Souvenir compilation from Rubinoos’ 2009 tour of Spain

This collection was issued for the Rubinoos 2009 tour of Spain and pulls tracks of recent vintage, including selections from 2006’s Twist Pop Sin and 2007’s Japan-only One Two That’s It. A trio of cover outtakes from 2003’s Crimes Against Music (Bacharach & David’s “Little Red Book,” Tommy Roe’s “Dizzy” and The Monkees’ “Valleri”) make their domestic debut, and a quartet of outtakes from 1998’s Kevin Gilbert-produced Paleophonic are issued for the first time. These latter four are real treats, highlighted by the broken hearted “Everybody’s Got Somebody But Me” and the Everly’s-styled ballad “Home to You” (which was previously recorded by the Rubin-less Vox Pop in 1998). Additional gems include a cover of the Hollies’ “Bus Stop” that opens with Jon Rubin accompanied nearly a cappella by lush harmonies, hand drums and a triangle, and a gutsy production of the Raspberries’ “Cruisin’ Music” that one-ups the original’s thin sound. The 1984 basement production of “Two of Us” has a fetching DIY quality that captures the Rubinoos channeling the Paley Brothers.

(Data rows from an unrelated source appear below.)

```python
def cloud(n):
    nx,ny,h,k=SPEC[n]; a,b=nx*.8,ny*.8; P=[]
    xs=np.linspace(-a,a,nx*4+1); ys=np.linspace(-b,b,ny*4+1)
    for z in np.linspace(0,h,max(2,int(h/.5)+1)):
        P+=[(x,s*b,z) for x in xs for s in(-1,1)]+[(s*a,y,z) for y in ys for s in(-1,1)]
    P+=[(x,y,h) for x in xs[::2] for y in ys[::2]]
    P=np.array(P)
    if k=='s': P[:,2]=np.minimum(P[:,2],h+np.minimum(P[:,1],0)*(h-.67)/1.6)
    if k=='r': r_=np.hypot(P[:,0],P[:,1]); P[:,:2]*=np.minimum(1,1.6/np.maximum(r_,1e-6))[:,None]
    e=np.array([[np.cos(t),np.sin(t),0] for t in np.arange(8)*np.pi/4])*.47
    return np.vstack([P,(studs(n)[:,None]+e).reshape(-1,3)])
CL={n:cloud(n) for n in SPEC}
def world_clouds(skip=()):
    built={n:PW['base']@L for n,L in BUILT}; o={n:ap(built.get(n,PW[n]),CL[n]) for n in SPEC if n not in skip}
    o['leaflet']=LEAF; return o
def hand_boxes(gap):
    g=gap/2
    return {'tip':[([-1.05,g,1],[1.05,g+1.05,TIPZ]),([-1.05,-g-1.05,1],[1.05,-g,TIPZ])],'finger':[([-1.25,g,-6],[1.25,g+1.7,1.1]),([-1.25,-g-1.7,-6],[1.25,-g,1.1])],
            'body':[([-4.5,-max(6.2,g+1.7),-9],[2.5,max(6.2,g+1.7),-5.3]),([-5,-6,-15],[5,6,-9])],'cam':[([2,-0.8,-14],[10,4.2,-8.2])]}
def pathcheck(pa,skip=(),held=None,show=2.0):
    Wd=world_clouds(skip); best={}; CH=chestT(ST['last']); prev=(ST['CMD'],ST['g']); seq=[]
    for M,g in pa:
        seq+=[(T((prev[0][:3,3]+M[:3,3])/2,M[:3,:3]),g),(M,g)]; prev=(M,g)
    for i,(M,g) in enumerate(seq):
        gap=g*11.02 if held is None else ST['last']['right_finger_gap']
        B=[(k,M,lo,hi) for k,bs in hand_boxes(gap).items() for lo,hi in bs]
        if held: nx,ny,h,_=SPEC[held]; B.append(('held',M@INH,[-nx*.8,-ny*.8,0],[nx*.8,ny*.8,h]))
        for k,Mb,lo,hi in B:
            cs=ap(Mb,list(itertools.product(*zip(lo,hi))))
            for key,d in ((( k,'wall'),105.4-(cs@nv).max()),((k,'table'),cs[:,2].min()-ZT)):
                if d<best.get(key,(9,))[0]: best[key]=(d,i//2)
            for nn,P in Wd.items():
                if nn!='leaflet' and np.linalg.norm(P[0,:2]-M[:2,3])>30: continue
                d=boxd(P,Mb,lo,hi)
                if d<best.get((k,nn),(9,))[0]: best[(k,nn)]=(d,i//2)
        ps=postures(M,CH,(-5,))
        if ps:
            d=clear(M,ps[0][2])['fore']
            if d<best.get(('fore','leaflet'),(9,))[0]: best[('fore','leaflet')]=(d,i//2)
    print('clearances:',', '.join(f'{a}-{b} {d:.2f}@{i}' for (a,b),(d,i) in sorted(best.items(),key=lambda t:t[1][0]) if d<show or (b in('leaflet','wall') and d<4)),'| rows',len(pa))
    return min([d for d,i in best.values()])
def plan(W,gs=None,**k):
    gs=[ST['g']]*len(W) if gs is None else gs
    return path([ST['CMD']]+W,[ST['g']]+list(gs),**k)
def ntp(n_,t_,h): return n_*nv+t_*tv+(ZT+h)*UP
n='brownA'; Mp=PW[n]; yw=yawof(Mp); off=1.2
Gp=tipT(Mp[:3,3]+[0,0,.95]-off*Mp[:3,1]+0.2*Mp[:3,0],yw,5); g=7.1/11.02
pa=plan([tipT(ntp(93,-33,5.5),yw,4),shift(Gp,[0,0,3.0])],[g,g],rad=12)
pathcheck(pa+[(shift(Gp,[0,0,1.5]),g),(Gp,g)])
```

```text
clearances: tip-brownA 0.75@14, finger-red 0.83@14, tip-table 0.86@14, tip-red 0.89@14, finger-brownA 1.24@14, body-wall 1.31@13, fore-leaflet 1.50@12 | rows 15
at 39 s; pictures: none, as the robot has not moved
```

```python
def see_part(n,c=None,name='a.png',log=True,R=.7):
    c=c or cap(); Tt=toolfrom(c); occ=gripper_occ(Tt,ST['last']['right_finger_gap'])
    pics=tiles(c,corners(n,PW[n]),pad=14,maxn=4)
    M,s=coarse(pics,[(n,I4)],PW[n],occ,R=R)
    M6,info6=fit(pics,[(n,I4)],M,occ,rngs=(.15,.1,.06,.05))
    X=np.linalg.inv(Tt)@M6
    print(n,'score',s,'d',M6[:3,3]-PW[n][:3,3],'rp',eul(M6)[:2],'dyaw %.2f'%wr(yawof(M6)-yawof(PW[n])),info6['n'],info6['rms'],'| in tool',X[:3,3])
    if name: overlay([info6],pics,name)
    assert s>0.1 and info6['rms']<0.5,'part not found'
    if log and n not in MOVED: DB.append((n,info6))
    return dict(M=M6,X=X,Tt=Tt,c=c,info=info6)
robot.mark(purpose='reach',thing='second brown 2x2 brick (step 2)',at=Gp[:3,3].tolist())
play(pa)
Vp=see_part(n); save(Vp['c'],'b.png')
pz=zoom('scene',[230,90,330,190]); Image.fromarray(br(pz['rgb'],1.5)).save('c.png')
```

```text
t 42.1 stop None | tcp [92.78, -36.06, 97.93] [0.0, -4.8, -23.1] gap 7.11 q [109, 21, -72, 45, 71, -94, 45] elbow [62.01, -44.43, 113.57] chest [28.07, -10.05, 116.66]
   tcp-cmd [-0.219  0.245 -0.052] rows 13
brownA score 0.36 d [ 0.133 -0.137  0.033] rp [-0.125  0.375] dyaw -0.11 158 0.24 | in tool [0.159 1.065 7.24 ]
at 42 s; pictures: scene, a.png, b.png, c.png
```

If you missed the group’s recent records, this is a good sampler, and if you’re a Rubinoos fanatic, the outtakes are must-haves. [©2010 hyperbolium dot com]

The Rubinoos’ Home Page
Rubinoos CDs at Pop Plus One

Alice Cooper: DaDa

Wednesday, February 17th, 2010

Alice Cooper’s last album for Warner Brothers

By 1983 Alice Cooper had fallen back off the wagon and was recording albums that he’d later claim he couldn’t remember. 1981’s Special Forces had brought him back to a stripped-down rock ‘n’ roll sound that recalled his earlier peaks, and 1982’s Zipper Catches Skin retained the same direction while sounding more labored. 1983’s DaDa, his last album for Warner Brothers (and his last album before a three-year hiatus) reunited him with Bob Ezrin, who’d produced Cooper in his glory years. The album opens promisingly with the menacing “Da,” a looming synthesizer instrumental punctured by thumps of percussion and a spooky doll’s voice. The spoken word lyrics sound as if they’re snippets of confessional dialog lifted from a 1940s psychological thriller.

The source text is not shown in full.